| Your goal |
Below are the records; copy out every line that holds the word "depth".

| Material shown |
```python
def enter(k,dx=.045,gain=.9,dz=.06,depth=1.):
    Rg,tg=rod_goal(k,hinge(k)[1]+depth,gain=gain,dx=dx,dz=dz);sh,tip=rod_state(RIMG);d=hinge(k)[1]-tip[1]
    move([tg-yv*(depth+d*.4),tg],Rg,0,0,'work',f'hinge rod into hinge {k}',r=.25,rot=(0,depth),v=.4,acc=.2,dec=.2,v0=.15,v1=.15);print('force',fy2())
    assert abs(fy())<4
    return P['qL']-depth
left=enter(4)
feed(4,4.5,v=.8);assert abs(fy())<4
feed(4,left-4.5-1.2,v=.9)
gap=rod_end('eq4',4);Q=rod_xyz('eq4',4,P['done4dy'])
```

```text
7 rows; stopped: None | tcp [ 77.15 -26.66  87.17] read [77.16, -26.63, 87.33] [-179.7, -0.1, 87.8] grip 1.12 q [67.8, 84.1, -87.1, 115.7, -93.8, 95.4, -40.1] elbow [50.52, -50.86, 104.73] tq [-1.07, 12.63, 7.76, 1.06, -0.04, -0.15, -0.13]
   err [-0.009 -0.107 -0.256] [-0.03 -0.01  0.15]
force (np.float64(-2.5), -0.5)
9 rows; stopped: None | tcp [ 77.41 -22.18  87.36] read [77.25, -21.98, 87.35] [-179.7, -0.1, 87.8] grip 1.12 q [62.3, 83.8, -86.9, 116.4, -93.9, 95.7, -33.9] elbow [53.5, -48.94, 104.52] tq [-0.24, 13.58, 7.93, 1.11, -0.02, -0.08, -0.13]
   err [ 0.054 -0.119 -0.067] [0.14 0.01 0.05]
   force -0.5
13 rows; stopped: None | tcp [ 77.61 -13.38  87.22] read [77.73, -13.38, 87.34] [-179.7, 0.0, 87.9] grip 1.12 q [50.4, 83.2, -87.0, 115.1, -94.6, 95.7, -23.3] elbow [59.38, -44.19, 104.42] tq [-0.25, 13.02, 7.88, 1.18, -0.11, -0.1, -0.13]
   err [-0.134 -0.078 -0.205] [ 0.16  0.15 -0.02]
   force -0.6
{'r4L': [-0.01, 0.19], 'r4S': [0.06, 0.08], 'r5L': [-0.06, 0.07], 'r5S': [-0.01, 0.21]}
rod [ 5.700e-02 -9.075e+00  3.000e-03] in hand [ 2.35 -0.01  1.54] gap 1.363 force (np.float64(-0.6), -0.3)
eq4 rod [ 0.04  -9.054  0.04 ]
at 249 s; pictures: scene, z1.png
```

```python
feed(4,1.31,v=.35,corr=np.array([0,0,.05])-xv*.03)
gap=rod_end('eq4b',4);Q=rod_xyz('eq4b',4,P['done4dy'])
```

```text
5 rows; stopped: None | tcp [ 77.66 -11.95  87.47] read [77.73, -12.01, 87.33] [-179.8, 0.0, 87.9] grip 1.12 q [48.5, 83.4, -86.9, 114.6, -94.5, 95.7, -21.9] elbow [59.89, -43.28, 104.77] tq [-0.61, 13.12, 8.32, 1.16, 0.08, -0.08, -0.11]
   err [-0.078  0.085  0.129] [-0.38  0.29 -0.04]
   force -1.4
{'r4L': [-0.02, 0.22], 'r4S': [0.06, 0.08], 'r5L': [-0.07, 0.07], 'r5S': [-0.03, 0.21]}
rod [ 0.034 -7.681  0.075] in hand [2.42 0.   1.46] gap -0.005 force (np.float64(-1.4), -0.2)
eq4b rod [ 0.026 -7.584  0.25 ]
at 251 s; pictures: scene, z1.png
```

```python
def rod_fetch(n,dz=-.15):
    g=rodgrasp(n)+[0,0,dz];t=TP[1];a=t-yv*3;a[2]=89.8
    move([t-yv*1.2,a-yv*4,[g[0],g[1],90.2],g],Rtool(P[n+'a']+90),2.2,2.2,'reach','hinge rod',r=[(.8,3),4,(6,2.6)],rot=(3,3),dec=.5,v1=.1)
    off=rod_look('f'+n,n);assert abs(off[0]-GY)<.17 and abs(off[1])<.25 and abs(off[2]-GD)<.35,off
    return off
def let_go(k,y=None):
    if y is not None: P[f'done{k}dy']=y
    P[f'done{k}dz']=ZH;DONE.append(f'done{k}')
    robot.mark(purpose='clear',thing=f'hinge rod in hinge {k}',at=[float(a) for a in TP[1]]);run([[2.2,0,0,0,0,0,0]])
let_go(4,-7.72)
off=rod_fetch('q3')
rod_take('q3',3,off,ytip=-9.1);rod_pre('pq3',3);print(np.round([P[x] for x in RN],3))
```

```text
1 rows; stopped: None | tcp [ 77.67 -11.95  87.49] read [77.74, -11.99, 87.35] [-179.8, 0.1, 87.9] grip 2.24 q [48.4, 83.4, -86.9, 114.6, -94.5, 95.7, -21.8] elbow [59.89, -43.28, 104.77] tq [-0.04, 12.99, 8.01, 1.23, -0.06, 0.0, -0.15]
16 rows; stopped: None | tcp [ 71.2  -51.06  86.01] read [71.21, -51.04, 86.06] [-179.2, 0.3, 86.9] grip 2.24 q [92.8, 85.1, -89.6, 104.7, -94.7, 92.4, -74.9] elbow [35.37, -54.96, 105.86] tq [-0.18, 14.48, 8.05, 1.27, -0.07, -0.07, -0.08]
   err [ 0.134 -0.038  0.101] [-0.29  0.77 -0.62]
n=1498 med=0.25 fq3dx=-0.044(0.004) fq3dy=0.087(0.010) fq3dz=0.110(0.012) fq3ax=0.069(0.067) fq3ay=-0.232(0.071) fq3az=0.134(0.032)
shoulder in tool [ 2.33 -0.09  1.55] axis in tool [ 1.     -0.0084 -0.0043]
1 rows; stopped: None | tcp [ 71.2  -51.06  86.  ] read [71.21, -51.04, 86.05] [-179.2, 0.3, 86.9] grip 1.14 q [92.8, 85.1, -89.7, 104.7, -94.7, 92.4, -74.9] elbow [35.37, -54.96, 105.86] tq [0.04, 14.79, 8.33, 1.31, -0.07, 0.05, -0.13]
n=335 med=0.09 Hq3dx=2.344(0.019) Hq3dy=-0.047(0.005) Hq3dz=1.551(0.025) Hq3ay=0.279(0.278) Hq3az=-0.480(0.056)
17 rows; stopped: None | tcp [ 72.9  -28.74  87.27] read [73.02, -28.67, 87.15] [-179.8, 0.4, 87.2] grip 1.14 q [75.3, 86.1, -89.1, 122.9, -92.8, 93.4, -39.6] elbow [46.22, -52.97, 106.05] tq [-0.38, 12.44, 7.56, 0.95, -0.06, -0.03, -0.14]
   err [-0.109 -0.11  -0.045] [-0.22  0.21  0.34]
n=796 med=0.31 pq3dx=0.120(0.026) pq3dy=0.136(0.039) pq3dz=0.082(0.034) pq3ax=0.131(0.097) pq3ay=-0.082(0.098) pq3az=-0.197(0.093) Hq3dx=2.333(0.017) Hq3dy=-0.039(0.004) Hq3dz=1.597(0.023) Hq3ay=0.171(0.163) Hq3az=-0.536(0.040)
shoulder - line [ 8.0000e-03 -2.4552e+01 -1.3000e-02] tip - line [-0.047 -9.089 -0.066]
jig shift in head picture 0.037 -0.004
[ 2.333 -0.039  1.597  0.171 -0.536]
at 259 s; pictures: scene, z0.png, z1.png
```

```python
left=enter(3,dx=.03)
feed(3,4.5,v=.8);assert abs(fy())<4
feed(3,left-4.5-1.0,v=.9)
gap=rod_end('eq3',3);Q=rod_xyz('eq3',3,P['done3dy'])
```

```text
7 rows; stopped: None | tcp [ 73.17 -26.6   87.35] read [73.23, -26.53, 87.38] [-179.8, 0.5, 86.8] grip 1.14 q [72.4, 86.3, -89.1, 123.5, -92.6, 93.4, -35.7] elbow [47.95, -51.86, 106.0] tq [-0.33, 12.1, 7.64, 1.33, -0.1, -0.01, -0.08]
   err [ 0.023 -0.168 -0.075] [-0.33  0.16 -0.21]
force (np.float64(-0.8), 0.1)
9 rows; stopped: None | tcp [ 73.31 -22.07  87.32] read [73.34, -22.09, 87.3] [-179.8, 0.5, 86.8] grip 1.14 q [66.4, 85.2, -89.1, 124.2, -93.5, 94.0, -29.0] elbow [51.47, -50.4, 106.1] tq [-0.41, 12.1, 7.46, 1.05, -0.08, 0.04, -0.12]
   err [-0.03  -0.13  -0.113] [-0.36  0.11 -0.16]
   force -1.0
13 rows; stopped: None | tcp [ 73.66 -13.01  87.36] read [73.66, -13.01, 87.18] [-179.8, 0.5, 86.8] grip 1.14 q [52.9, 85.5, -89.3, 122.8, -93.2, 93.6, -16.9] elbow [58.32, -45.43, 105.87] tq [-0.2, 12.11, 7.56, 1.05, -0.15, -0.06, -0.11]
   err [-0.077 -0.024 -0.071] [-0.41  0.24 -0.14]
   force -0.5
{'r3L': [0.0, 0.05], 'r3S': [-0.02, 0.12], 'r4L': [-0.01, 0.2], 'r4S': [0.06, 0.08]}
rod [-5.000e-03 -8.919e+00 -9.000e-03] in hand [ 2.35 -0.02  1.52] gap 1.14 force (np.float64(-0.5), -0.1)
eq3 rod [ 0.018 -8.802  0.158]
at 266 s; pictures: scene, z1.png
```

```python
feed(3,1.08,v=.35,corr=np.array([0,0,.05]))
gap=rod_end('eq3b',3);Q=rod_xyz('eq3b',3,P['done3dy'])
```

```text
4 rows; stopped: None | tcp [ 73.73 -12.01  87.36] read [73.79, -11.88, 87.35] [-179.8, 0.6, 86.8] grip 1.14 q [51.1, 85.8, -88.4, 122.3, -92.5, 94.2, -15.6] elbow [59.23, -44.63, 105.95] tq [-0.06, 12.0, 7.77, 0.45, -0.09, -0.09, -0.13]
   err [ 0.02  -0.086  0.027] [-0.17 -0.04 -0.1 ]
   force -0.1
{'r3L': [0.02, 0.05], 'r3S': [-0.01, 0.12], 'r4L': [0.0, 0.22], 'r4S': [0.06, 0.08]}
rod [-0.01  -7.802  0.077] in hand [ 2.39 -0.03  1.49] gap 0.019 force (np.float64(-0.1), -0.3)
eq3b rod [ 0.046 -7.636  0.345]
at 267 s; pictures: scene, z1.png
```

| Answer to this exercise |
def enter(k,dx=.045,gain=.9,dz=.06,depth=1.):
    Rg,tg=rod_goal(k,hinge(k)[1]+depth,gain=gain,dx=dx,dz=dz);sh,tip=rod_state(RIMG);d=hinge(k)[1]-tip[1]
    move([tg-yv*(depth+d*.4),tg],Rg,0,0,'work',f'hinge rod into hinge {k}',r=.25,rot=(0,depth),v=.4,acc=.2,dec=.2,v0=.15,v1=.15);print('force',fy2())
    return P['qL']-depth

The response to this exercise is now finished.